Sur cette fleur encore splendide et dorée par le soir, une petite tache blanche, imperfection à peine visible mais appelée à grandir, posée par l'été mourant sur l'un des pétales encore vifs, annonçait déjà le déclin, l'âge et l'hiver.
Etait-ce un souci, un cosmos ou plutôt un petit tournesol rouge, tournant comme le monde, saignant comme les heures passées ? - je n'aurais su le dire. C'était simplement une fleur marquée pour la mort, tout aussi bien que les chênes qu'on abat aux grands bois de l'histoire.
L'hiver avait déjà posé sa main pâle et glacée sur son destin qui s'inclinait. Pourtant, alors que je la photographiais, une abeille d'automne, pure et luisante goutte de miel brun, est venue, comme au printemps, butiner - lutiner - son coeur vivant, ardent comme un soleil d'été.
Et le temps tout entier, le temps du monde, tenait en cercle, dans le tournoiement des saisons, de la fleur et de l'abeille sage.
l'accordéoniste
Je marchais dans les allées du parc, quand j'ai entendu le son d'un accordéon.

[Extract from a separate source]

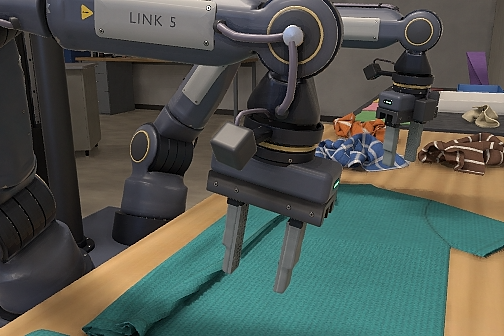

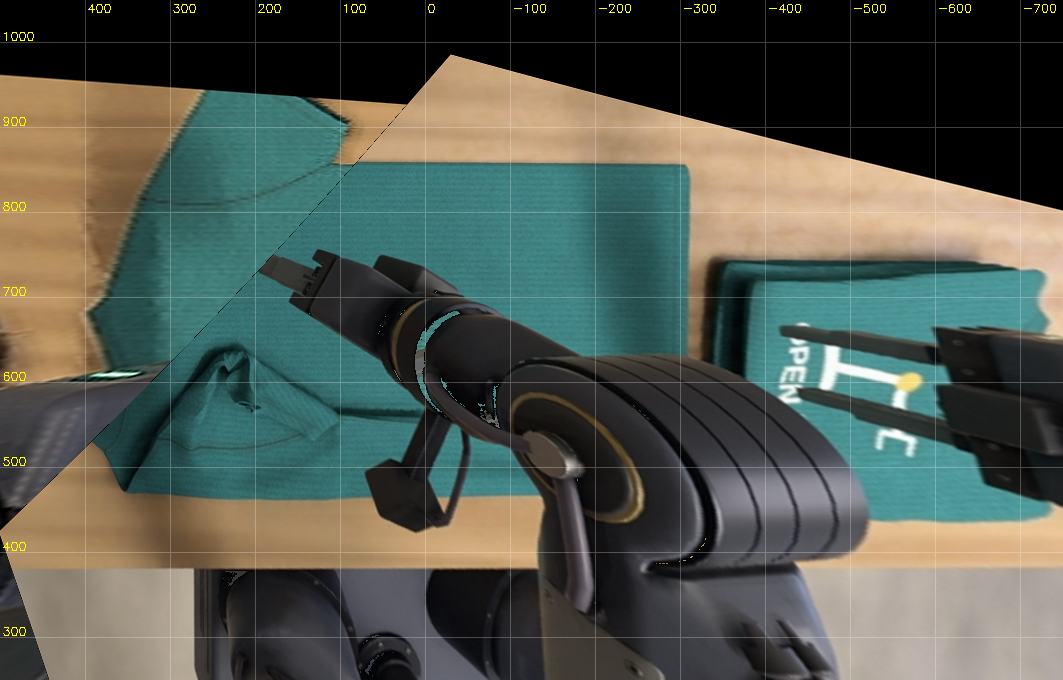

La musique trébuchait un peu, cherchait, s'exerçait. C'était l'effort d'un apprenti, d'un débutant, cela aurait pu être le jeu d'un enfant, ou d'un adolescent... mais quelque chose d'imperceptiblement timide et honteux, qui n'avait rien d'enfantin, se glissait dans l'élan maladroit des notes - quelque chose de tendre et de profond qui s'en allait comme un mince filet de nuage vers le ciel moutonnant, si tiède encore, de ce dernier après-midi d'août où le vent descendant, d'un coeur léger, les pentes de l'été, poussait doucement ses troupeaux vers les vallées d'hiver.
Sur les chemins de la roseraie, qui tournent comme le temps et sinuent comme la vie, j'ai suivi la voie hésitante que me traçaient les sons.
Et j'ai enfin aperçu l'accordéoniste.
C'était une femme déjà âgée, aux cheveux gris de brume, probablement une habitante des immeubles voisins, qui était venue s'exercer là, discrètement, cachée parmi les fleurs du parc immense.
Souvent, on attend qu'une vie soit écoulée pour accomplir, quand la saison est passée, et que les jours déclinent, un rêve d'autrefois.
C'est sans espoir, et beau pourtant, comme le dernier point de suspension s'ouvrant à la fin d'une phrase qu'on croyait close.
Cette femme était, je crois, dans le jardin qui se fanait au dernier soleil de l'été, une rose d'automne, qui aurait eu un désir de printemps.